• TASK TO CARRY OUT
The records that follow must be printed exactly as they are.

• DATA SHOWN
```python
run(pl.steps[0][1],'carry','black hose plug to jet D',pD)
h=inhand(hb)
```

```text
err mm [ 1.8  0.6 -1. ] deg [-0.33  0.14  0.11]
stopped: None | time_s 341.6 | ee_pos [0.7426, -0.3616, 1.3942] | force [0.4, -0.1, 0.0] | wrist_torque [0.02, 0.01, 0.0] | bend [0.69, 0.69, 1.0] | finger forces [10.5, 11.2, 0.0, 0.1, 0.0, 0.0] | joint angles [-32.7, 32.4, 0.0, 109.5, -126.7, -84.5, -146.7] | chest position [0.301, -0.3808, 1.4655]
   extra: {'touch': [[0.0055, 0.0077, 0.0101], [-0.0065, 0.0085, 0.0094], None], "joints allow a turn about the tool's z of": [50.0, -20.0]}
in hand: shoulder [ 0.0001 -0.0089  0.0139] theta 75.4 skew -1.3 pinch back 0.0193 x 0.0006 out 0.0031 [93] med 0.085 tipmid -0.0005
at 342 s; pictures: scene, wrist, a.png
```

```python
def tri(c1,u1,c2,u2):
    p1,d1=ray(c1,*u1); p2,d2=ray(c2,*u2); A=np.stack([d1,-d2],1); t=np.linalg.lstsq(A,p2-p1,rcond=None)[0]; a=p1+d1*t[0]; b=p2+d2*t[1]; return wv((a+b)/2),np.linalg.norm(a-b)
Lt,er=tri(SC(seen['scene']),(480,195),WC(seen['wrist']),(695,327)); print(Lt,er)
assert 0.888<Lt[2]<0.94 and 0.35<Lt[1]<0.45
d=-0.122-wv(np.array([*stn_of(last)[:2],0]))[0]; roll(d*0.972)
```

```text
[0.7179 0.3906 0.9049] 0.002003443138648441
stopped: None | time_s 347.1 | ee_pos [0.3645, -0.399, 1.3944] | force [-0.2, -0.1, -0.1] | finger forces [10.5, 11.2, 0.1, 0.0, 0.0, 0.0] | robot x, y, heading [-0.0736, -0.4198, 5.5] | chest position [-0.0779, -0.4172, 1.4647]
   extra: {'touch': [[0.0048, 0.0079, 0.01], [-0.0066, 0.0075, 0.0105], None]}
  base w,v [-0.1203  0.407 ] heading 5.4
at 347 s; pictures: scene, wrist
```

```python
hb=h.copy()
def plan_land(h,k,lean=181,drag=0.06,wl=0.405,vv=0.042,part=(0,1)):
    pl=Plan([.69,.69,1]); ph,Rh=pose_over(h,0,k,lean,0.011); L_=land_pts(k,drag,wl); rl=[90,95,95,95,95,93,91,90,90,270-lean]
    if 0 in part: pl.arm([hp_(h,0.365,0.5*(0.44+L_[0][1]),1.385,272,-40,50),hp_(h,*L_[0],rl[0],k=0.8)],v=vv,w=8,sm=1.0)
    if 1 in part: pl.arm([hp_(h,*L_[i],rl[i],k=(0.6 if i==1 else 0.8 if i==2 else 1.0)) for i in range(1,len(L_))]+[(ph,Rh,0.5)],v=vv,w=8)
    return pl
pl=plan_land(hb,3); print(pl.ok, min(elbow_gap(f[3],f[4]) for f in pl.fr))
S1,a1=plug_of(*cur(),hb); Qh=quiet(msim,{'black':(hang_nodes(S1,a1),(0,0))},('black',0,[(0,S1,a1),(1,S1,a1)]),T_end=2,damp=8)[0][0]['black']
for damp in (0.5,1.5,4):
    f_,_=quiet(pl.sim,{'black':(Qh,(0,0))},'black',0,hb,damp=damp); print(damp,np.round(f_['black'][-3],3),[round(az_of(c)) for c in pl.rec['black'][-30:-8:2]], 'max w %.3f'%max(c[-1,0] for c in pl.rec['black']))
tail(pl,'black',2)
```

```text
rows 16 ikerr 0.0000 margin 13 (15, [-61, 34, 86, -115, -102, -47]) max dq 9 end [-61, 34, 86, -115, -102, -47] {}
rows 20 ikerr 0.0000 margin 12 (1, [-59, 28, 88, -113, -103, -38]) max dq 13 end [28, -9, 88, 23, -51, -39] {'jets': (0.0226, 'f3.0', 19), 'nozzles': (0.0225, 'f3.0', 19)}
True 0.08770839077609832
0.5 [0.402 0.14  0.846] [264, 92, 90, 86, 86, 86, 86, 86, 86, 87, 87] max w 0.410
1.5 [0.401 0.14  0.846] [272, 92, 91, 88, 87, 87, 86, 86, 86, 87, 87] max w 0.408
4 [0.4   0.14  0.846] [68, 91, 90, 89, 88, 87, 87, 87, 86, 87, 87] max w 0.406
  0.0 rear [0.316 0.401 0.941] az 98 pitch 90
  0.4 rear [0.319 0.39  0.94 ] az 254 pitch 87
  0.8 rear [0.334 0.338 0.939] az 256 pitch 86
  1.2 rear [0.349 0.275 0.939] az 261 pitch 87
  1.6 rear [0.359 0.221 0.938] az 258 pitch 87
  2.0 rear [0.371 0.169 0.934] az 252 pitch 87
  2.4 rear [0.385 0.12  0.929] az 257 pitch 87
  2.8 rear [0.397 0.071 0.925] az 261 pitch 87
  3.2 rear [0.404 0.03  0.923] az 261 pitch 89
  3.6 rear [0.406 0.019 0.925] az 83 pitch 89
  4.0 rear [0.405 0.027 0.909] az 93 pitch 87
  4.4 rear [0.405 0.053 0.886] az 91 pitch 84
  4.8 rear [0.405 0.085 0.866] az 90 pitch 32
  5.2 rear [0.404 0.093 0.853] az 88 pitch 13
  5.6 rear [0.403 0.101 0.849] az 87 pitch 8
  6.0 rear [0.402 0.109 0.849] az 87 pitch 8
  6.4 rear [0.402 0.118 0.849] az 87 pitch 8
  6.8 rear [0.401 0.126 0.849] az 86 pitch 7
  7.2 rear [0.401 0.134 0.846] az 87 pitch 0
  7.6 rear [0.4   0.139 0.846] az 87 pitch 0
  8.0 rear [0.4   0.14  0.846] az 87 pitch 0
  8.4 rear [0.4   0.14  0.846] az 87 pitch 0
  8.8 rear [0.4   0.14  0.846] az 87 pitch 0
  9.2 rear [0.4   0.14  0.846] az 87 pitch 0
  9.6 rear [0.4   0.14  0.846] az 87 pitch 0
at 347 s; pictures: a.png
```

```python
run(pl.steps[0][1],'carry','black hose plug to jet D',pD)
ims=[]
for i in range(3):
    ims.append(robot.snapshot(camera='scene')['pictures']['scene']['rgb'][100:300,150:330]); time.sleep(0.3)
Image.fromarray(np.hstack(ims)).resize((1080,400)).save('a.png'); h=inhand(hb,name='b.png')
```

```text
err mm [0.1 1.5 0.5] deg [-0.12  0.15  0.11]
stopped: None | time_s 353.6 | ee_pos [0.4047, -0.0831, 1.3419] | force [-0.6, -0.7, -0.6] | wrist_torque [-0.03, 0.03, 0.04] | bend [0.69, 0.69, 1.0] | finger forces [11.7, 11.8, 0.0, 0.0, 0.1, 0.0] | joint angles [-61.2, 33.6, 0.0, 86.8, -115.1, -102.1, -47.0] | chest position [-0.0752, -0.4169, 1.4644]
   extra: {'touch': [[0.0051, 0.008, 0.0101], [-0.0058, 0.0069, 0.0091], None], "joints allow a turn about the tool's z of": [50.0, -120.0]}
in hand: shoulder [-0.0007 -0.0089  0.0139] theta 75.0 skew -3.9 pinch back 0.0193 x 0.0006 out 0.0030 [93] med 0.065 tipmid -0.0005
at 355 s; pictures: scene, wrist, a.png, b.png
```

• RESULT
```python
run(pl.steps[0][1],'carry','black hose plug to jet D',pD)
h=inhand(hb)
```

```text
err mm [ 1.8  0.6 -1. ] deg [-0.33  0.14  0.11]
stopped: None | time_s 341.6 | ee_pos [0.7426, -0.3616, 1.3942] | force [0.4, -0.1, 0.0] | wrist_torque [0.02, 0.01, 0.0] | bend [0.69, 0.69, 1.0] | finger forces [10.5, 11.2, 0.0, 0.1, 0.0, 0.0] | joint angles [-32.7, 32.4, 0.0, 109.5, -126.7, -84.5, -146.7] | chest position [0.301, -0.3808, 1.4655]
   extra: {'touch': [[0.0055, 0.0077, 0.0101], [-0.0065, 0.0085, 0.0094], None], "joints allow a turn about the tool's z of": [50.0, -20.0]}
in hand: shoulder [ 0.0001 -0.0089  0.0139] theta 75.4 skew -1.3 pinch back 0.0193 x 0.0006 out 0.0031 [93] med 0.085 tipmid -0.0005
at 342 s; pictures: scene, wrist, a.png
```

```python
def tri(c1,u1,c2,u2):
    p1,d1=ray(c1,*u1); p2,d2=ray(c2,*u2); A=np.stack([d1,-d2],1); t=np.linalg.lstsq(A,p2-p1,rcond=None)[0]; a=p1+d1*t[0]; b=p2+d2*t[1]; return wv((a+b)/2),np.linalg.norm(a-b)
Lt,er=tri(SC(seen['scene']),(480,195),WC(seen['wrist']),(695,327)); print(Lt,er)
assert 0.888<Lt[2]<0.94 and 0.35<Lt[1]<0.45
d=-0.122-wv(np.array([*stn_of(last)[:2],0]))[0]; roll(d*0.972)
```

```text
[0.7179 0.3906 0.9049] 0.002003443138648441
stopped: None | time_s 347.1 | ee_pos [0.3645, -0.399, 1.3944] | force [-0.2, -0.1, -0.1] | finger forces [10.5, 11.2, 0.1, 0.0, 0.0, 0.0] | robot x, y, heading [-0.0736, -0.4198, 5.5] | chest position [-0.0779, -0.4172, 1.4647]
   extra: {'touch': [[0.0048, 0.0079, 0.01], [-0.0066, 0.0075, 0.0105], None]}
  base w,v [-0.1203  0.407 ] heading 5.4
at 347 s; pictures: scene, wrist
```

```python
hb=h.copy()
def plan_land(h,k,lean=181,drag=0.06,wl=0.405,vv=0.042,part=(0,1)):
    pl=Plan([.69,.69,1]); ph,Rh=pose_over(h,0,k,lean,0.011); L_=land_pts(k,drag,wl); rl=[90,95,95,95,95,93,91,90,90,270-lean]
    if 0 in part: pl.arm([hp_(h,0.365,0.5*(0.44+L_[0][1]),1.385,272,-40,50),hp_(h,*L_[0],rl[0],k=0.8)],v=vv,w=8,sm=1.0)
    if 1 in part: pl.arm([hp_(h,*L_[i],rl[i],k=(0.6 if i==1 else 0.8 if i==2 else 1.0)) for i in range(1,len(L_))]+[(ph,Rh,0.5)],v=vv,w=8)
    return pl
pl=plan_land(hb,3); print(pl.ok, min(elbow_gap(f[3],f[4]) for f in pl.fr))
S1,a1=plug_of(*cur(),hb); Qh=quiet(msim,{'black':(hang_nodes(S1,a1),(0,0))},('black',0,[(0,S1,a1),(1,S1,a1)]),T_end=2,damp=8)[0][0]['black']
for damp in (0.5,1.5,4):
    f_,_=quiet(pl.sim,{'black':(Qh,(0,0))},'black',0,hb,damp=damp); print(damp,np.round(f_['black'][-3],3),[round(az_of(c)) for c in pl.rec['black'][-30:-8:2]], 'max w %.3f'%max(c[-1,0] for c in pl.rec['black']))
tail(pl,'black',2)
```

```text
rows 16 ikerr 0.0000 margin 13 (15, [-61, 34, 86, -115, -102, -47]) max dq 9 end [-61, 34, 86, -115, -102, -47] {}
rows 20 ikerr 0.0000 margin 12 (1, [-59, 28, 88, -113, -103, -38]) max dq 13 end [28, -9, 88, 23, -51, -39] {'jets': (0.0226, 'f3.0', 19), 'nozzles': (0.0225, 'f3.0', 19)}
True 0.08770839077609832
0.5 [0.402 0.14  0.846] [264, 92, 90, 86, 86, 86, 86, 86, 86, 87, 87] max w 0.410
1.5 [0.401 0.14  0.846] [272, 92, 91, 88, 87, 87, 86, 86, 86, 87, 87] max w 0.408
4 [0.4   0.14  0.846] [68, 91, 90, 89, 88, 87, 87, 87, 86, 87, 87] max w 0.406
  0.0 rear [0.316 0.401 0.941] az 98 pitch 90
  0.4 rear [0.319 0.39  0.94 ] az 254 pitch 87
  0.8 rear [0.334 0.338 0.939] az 256 pitch 86
  1.2 rear [0.349 0.275 0.939] az 261 pitch 87
  1.6 rear [0.359 0.221 0.938] az 258 pitch 87
  2.0 rear [0.371 0.169 0.934] az 252 pitch 87
  2.4 rear [0.385 0.12  0.929] az 257 pitch 87
  2.8 rear [0.397 0.071 0.925] az 261 pitch 87
  3.2 rear [0.404 0.03  0.923] az 261 pitch 89
  3.6 rear [0.406 0.019 0.925] az 83 pitch 89
  4.0 rear [0.405 0.027 0.909] az 93 pitch 87
  4.4 rear [0.405 0.053 0.886] az 91 pitch 84
  4.8 rear [0.405 0.085 0.866] az 90 pitch 32
  5.2 rear [0.404 0.093 0.853] az 88 pitch 13
  5.6 rear [0.403 0.101 0.849] az 87 pitch 8
  6.0 rear [0.402 0.109 0.849] az 87 pitch 8
  6.4 rear [0.402 0.118 0.849] az 87 pitch 8
  6.8 rear [0.401 0.126 0.849] az 86 pitch 7
  7.2 rear [0.401 0.134 0.846] az 87 pitch 0
  7.6 rear [0.4   0.139 0.846] az 87 pitch 0
  8.0 rear [0.4   0.14  0.846] az 87 pitch 0
  8.4 rear [0.4   0.14  0.846] az 87 pitch 0
  8.8 rear [0.4   0.14  0.846] az 87 pitch 0
  9.2 rear [0.4   0.14  0.846] az 87 pitch 0
  9.6 rear [0.4   0.14  0.846] az 87 pitch 0
at 347 s; pictures: a.png
```

```python
run(pl.steps[0][1],'carry','black hose plug to jet D',pD)
ims=[]
for i in range(3):
    ims.append(robot.snapshot(camera='scene')['pictures']['scene']['rgb'][100:300,150:330]); time.sleep(0.3)
Image.fromarray(np.hstack(ims)).resize((1080,400)).save('a.png'); h=inhand(hb,name='b.png')
```

```text
err mm [0.1 1.5 0.5] deg [-0.12  0.15  0.11]
stopped: None | time_s 353.6 | ee_pos [0.4047, -0.0831, 1.3419] | force [-0.6, -0.7, -0.6] | wrist_torque [-0.03, 0.03, 0.04] | bend [0.69, 0.69, 1.0] | finger forces [11.7, 11.8, 0.0, 0.0, 0.1, 0.0] | joint angles [-61.2, 33.6, 0.0, 86.8, -115.1, -102.1, -47.0] | chest position [-0.0752, -0.4169, 1.4644]
   extra: {'touch': [[0.0051, 0.008, 0.0101], [-0.0058, 0.0069, 0.0091], None], "joints allow a turn about the tool's z of": [50.0, -120.0]}
in hand: shoulder [-0.0007 -0.0089  0.0139] theta 75.0 skew -3.9 pinch back 0.0193 x 0.0006 out 0.0030 [93] med 0.065 tipmid -0.0005
at 355 s; pictures: scene, wrist, a.png, b.png
```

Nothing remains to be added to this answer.